Sensitivität der Diagnostik verbessern

Die RA ist die häufigste entzündlich-rheumatische Erkrankung, an der weltweit etwa 20 Millionen Menschen leiden. Eine frühzeitige Diagnose und gezielte Therapie innerhalb der ersten zwei Jahre ist ausschlaggebend, um gravierende Gelenkschäden und Deformationen zu vermeiden, die zu körperlichen Beeinträchtigungen und Invalidität führen können.

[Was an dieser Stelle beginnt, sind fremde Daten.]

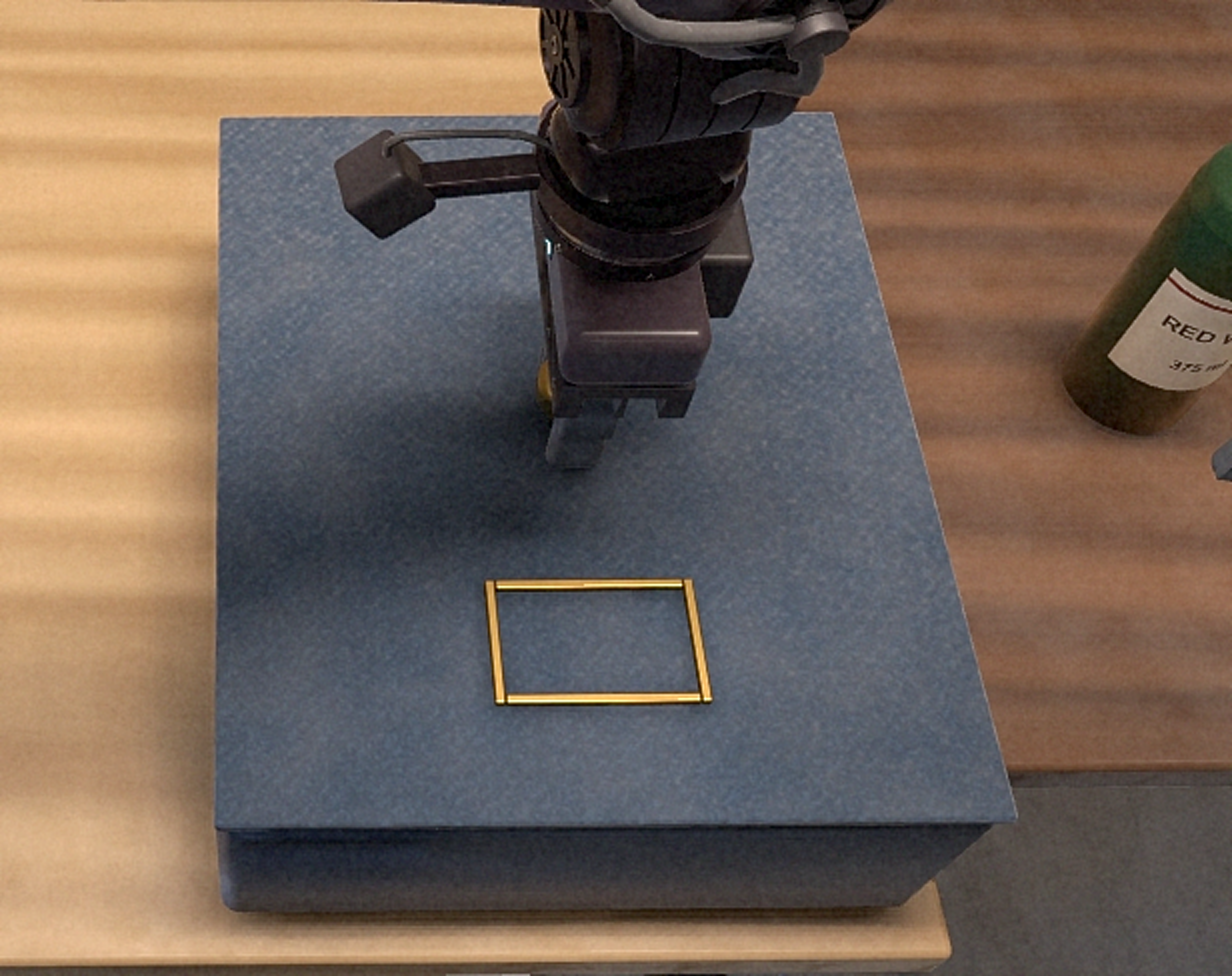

Allerdings erreichen die bestehenden serologischen Tests in der Frühphase nur eine Sensitivität von etwa 70%, d.h. 30% der Patienten gelten als seronegativ und können nicht über individuelle Antikörperprofile diagnostiziert werden. Ein Ziel des Projektes ist daher die Identifizierung einer hochgradig sensitiven und RA-spezifischen Biomarkerkombination, um schon in den ersten Phasen der Erkrankung serologisch eine eindeutige Diagnose stellen und dabei komplexe und heterogene Antikörperprofile abdecken zu können. Für die Patientenstratifizierung spielt darüber hinaus die Identifizierung einzelner RA-spezifischer Biomarker eine zentrale Rolle, um rechtzeitig eine angemessene Therapieentscheidung zu ermöglichen.